Using the equations above, we solve for the oxidation states of iron in magnetite and hematite: For magnetite (Fe3O4): \(3n + 4(-2) = 0 \Rightarrow 3n - 8 = 0 \Rightarrow n = \frac{8}{3}\). For hematite (Fe2O3): \(2n + 3(-2) = 0 \Rightarrow 2n - 6 = 0 \Rightarrow n = 3\). The oxidation states of iron in magnetite and hematite are \(\frac{8}{3}\) (approximately 2 and 3) and 3, respectively.

Ferrimagnetic materials exhibit magnetic properties in which the magnetic moments of atoms or ions on different sublattices are aligned in opposite directions and their magnitudes are unequal. Antiferromagnetic materials have magnetic moments that are aligned oppositely but are equal in magnitude, resulting in a net magnetic moment of zero. Magnetite, with the mixed oxidation states of approximately 2 and 3, is more likely to be ferrimagnetic. This is because the difference in the oxidation states results in unequal magnetic moments, leading to a net magnetic moment in magnetite. Hematite, with the same oxidation state of iron (3) across its lattice, is more likely to be antiferromagnetic due to the equal magnetic moments leading to a net magnetic moment of zero.
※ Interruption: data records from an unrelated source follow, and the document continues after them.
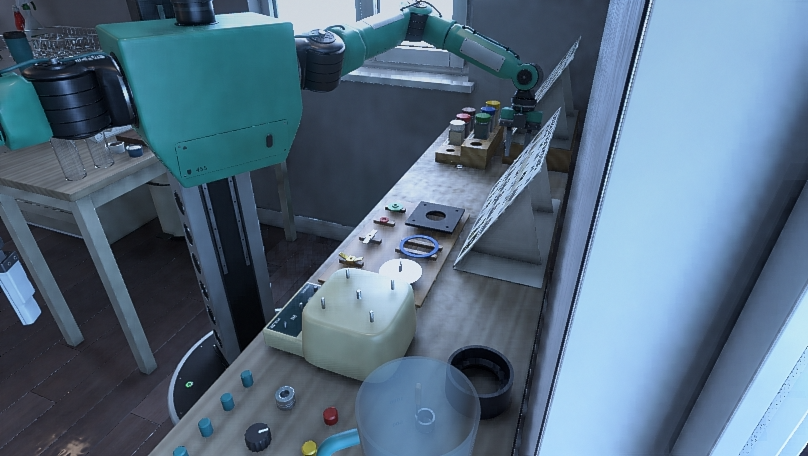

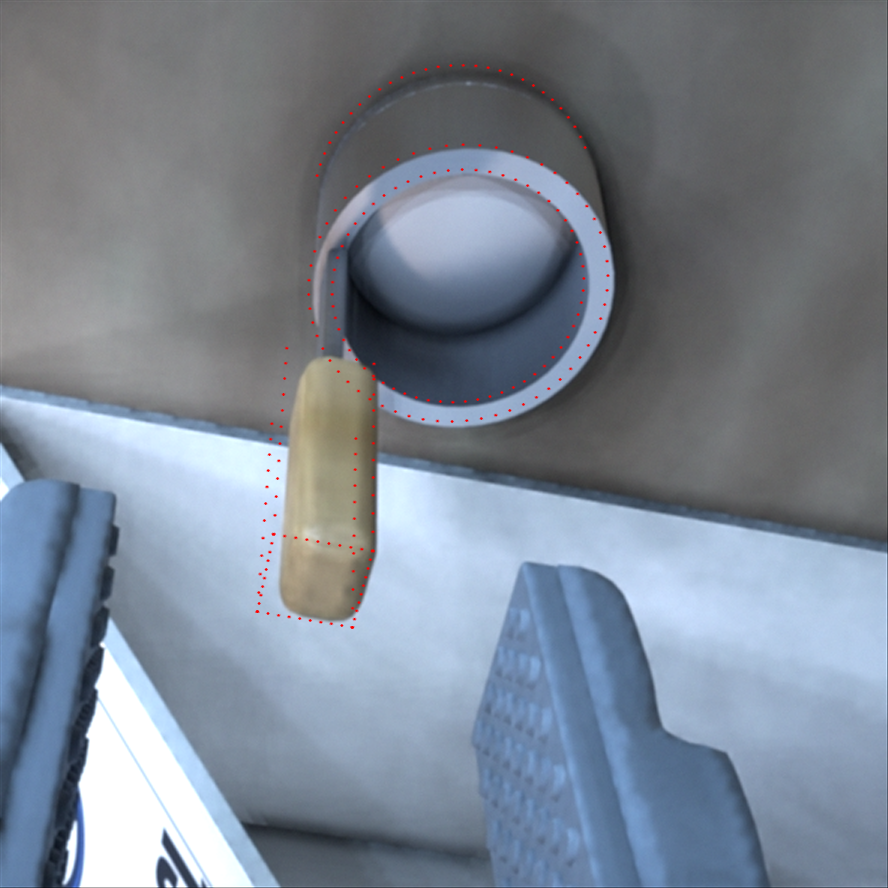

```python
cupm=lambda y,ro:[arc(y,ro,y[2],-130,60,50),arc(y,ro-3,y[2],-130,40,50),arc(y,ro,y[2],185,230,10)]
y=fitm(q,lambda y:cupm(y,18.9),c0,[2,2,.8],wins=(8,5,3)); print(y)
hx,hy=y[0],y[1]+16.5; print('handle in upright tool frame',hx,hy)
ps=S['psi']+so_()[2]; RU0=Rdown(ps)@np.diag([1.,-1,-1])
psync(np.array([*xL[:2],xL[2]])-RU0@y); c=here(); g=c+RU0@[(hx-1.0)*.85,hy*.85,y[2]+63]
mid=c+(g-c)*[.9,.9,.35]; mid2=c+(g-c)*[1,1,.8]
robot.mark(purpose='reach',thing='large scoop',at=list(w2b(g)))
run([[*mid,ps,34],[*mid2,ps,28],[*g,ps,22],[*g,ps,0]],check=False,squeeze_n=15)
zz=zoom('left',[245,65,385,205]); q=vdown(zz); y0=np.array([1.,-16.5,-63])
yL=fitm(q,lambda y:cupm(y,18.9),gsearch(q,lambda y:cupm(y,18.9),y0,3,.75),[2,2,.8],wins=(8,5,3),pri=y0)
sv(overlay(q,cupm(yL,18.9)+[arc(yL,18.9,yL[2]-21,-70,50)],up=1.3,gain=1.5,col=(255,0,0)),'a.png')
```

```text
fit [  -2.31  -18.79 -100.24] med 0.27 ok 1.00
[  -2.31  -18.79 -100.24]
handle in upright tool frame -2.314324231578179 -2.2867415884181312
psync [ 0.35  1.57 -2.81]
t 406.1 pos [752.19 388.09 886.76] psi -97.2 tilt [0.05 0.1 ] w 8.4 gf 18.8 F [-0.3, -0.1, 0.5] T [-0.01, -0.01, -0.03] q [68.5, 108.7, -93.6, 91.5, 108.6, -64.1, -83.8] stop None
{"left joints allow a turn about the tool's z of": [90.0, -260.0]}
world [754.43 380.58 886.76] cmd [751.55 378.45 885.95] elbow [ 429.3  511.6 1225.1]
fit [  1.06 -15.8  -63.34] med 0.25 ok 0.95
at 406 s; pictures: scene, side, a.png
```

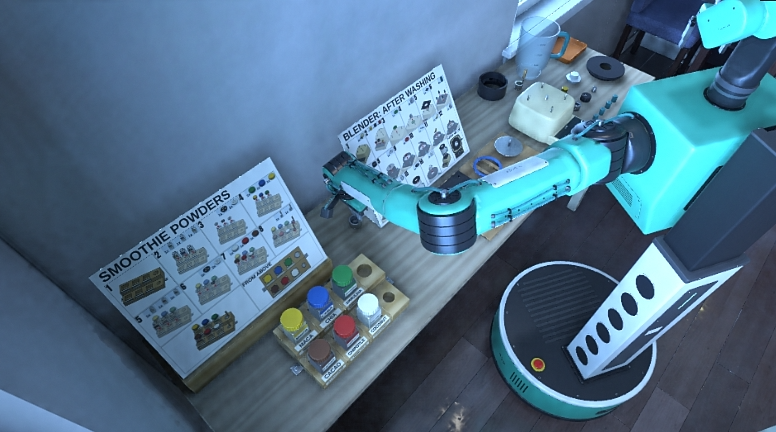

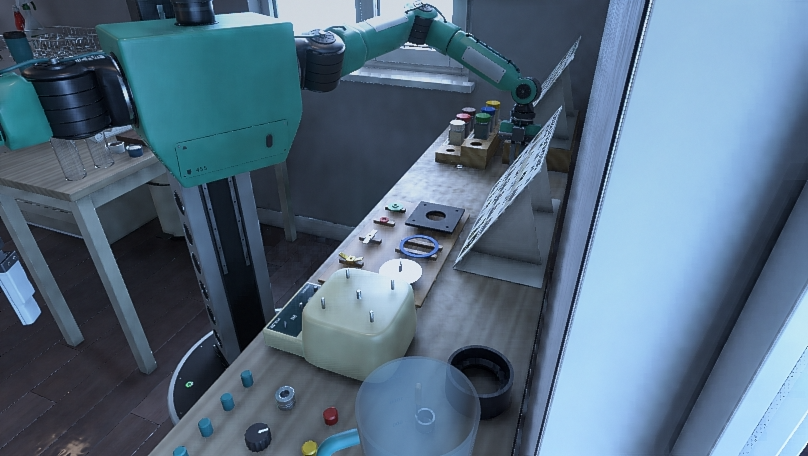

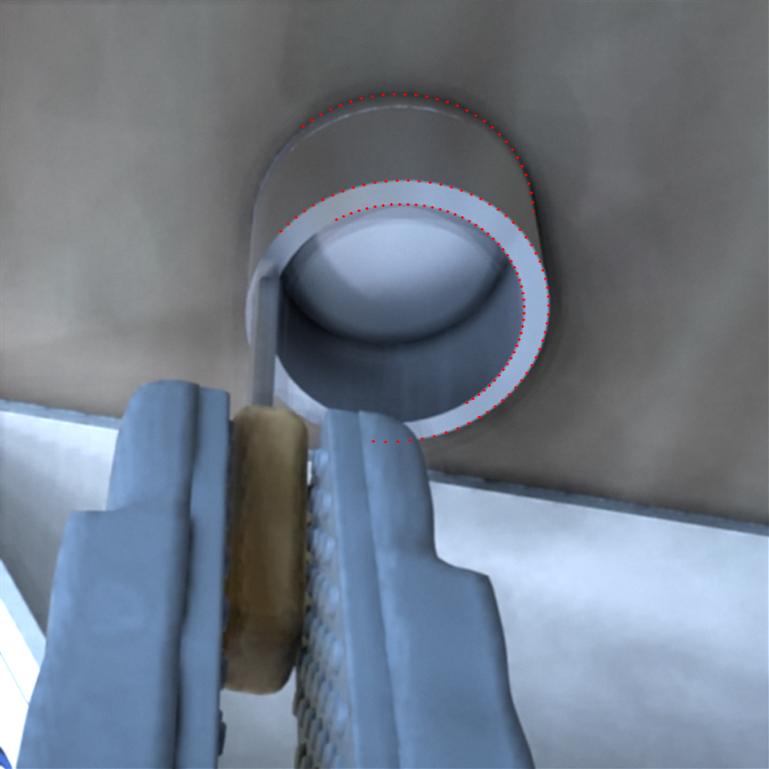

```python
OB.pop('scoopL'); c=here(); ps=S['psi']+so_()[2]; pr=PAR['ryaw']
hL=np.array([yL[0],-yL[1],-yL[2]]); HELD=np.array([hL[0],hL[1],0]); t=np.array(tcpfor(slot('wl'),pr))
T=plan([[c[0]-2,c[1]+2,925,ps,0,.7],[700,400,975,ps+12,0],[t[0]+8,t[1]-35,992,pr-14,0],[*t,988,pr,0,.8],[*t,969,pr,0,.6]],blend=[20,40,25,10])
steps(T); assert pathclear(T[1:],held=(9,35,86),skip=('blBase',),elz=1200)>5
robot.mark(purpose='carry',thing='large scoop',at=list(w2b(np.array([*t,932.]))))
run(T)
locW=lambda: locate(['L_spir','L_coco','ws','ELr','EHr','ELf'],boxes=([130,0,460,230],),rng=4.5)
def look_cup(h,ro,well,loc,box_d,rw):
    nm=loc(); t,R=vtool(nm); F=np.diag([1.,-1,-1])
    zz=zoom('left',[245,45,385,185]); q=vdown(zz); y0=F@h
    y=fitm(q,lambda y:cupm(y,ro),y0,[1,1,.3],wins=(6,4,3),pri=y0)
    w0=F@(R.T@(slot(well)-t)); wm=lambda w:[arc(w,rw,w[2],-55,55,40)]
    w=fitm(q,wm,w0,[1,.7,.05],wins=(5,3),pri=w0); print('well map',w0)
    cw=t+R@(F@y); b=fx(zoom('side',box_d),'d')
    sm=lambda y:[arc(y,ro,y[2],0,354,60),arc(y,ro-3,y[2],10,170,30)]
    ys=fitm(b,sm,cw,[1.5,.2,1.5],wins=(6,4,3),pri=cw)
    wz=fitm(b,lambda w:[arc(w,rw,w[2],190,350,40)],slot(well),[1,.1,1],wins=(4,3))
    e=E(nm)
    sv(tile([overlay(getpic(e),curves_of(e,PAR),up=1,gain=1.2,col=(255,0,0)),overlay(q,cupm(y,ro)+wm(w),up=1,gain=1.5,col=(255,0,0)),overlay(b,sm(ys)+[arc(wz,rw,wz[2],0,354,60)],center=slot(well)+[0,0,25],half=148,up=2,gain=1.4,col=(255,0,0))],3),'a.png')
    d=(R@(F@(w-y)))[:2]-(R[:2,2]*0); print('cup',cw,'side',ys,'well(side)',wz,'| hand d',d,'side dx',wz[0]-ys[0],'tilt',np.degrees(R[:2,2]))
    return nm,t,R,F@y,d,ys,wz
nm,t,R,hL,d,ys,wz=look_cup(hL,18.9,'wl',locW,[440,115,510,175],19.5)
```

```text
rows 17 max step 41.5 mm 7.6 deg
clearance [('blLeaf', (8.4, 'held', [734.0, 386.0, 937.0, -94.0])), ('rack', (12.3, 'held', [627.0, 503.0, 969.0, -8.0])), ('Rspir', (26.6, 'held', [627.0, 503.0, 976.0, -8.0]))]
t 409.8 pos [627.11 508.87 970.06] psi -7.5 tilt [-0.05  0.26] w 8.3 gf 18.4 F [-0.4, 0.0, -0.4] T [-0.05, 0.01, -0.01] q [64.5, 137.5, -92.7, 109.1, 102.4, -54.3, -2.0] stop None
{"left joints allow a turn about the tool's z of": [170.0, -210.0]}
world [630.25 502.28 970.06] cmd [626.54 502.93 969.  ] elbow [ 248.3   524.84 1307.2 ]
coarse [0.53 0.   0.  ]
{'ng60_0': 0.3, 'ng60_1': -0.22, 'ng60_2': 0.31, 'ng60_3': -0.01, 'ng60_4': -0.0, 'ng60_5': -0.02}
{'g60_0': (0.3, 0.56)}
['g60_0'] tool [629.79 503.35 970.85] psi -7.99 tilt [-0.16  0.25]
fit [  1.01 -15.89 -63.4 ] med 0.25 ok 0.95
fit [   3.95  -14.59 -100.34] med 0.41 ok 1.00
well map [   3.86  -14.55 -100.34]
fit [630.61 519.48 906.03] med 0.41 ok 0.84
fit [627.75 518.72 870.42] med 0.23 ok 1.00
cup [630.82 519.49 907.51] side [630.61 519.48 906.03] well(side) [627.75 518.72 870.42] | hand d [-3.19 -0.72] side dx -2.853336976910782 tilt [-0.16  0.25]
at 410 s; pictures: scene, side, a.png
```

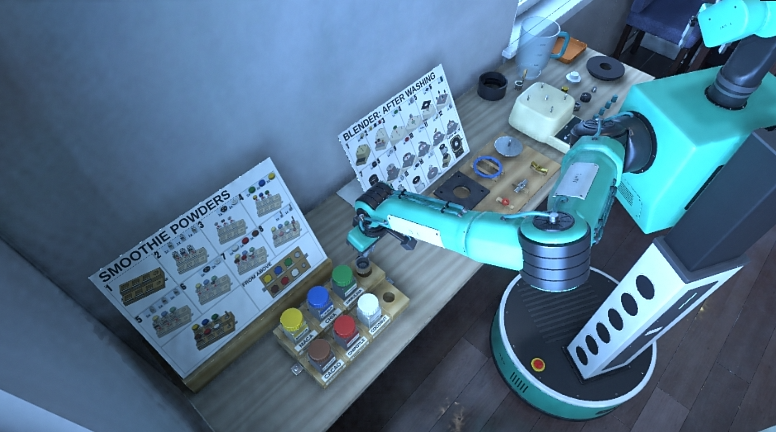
Since magnetite is ferrimagnetic and hematite is antiferromagnetic, it is possible to use magnetic fields for their separation. The magnetite with its net magnetic moment will be attracted or repelled by magnetic fields, whereas the hematite with its net magnetic moment of zero will not respond to magnetic fields significantly. Thus, the difference in the magnetic properties of these iron oxides can be exploited to separate them by applying magnetic fields. To summarize: (a) Magnetite (Fe3O4) is more likely to be ferrimagnetic due to its mixed oxidation states of iron, resulting in unequal magnetic moments. (b) Yes, it is possible to use magnetic fields to separate magnetite and hematite due to their differing magnetic properties.